Na região Sul do Mato Grosso do Sul, fronteira com Paraguai, o povo indígena com a maior população no Brasil trava, quase silenciosamente, uma luta desigual pela reconquista de seu território.

Expulsos pelo contínuo processo de colonização, mais de 40 mil Guarani Kaiowá vivem hoje em menos de 1% de seu território original. Sobre suas terras encontram-se milhares de hectares de cana-de-açúcar plantados por multinacionais que, juntamente com governantes, apresentam o etanol para o mundo como o combustível "limpo" e ecologicamente correto.
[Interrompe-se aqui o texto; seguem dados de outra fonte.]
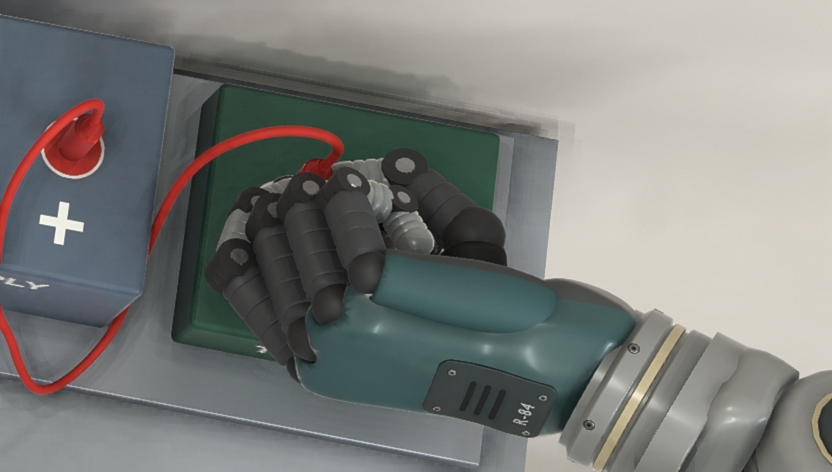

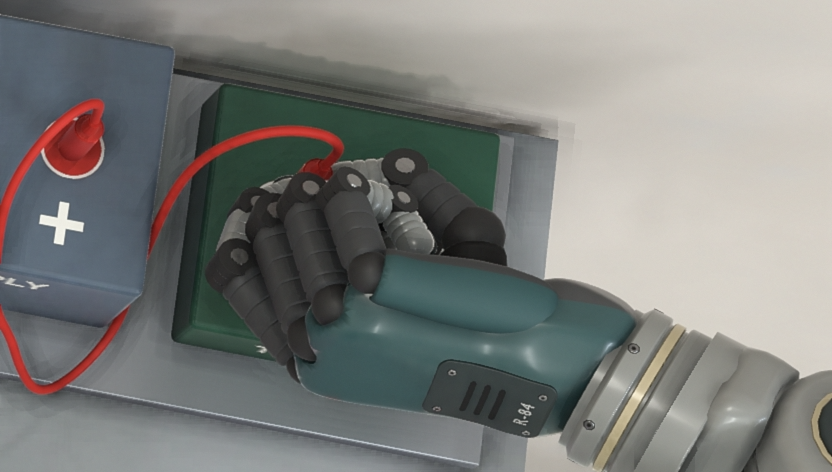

Sem terra e sem floresta, os Guarani Kaiowá convivem há anos com uma epidemia de desnutrição que atinge suas crianças. Sem alternativas de subsistência, adultos e adolescentes são explorados nos canaviais em exaustivas jornadas de trabalho. Na linha de produção do combustível limpo são constantes as autuações feitas pelo Ministério Público do Trabalho que encontram nas usinas trabalho infantil e trabalho escravo.

Em meio ao delírio da febre do ouro verde (como é chamada a cana-de-açúcar), as lideranças indígenas que enfrentam o poder que se impõe muitas vezes encontram como destino a morte encomendada por fazendeiros.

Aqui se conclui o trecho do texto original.